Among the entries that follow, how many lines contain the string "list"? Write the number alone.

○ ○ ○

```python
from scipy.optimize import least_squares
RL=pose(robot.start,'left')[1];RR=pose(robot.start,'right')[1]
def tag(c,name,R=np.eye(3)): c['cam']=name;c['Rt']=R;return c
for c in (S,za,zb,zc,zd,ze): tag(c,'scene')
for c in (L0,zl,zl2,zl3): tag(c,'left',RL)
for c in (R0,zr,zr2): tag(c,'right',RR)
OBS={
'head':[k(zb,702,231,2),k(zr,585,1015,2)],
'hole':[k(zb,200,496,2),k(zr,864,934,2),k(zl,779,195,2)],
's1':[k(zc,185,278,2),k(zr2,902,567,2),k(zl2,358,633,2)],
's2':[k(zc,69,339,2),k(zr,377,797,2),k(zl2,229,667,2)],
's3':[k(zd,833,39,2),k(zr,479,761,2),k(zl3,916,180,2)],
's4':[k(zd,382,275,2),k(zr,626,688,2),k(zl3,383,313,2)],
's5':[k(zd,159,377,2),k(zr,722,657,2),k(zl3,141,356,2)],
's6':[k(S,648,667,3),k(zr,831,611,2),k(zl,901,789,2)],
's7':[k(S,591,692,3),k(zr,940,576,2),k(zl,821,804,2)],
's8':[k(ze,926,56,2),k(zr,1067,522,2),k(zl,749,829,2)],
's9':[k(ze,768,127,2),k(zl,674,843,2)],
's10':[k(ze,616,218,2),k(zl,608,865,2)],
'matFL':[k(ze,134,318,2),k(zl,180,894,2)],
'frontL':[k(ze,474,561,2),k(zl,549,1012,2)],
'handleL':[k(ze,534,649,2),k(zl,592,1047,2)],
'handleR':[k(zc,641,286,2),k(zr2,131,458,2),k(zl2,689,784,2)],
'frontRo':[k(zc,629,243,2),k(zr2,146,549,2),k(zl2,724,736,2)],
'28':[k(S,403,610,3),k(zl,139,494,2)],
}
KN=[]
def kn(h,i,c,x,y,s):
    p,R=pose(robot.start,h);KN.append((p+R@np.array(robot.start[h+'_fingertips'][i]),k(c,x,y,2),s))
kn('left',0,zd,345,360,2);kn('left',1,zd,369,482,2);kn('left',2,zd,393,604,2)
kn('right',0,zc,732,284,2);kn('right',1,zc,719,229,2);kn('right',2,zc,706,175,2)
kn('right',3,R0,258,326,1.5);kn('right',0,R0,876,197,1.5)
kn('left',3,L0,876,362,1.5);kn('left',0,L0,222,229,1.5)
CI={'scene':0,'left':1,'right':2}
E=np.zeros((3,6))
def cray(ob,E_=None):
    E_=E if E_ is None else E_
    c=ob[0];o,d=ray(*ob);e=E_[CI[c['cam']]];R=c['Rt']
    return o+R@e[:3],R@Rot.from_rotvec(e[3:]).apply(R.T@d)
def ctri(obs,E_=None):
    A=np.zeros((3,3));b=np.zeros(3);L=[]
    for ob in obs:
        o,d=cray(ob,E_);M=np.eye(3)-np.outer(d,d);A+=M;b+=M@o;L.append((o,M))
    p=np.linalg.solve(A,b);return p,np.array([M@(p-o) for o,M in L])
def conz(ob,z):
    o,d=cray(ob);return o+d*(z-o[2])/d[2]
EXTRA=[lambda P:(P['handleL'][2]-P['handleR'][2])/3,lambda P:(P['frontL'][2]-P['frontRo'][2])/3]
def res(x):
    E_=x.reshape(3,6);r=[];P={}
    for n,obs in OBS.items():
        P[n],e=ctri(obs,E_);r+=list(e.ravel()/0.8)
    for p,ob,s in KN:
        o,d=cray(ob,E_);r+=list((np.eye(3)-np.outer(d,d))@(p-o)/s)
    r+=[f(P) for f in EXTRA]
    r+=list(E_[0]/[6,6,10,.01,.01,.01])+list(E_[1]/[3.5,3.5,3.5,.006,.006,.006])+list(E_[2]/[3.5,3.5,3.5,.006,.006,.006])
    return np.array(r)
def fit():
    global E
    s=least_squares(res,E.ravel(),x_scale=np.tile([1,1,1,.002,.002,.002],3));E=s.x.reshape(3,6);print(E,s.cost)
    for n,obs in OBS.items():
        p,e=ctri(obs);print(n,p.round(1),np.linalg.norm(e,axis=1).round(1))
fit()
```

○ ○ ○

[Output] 3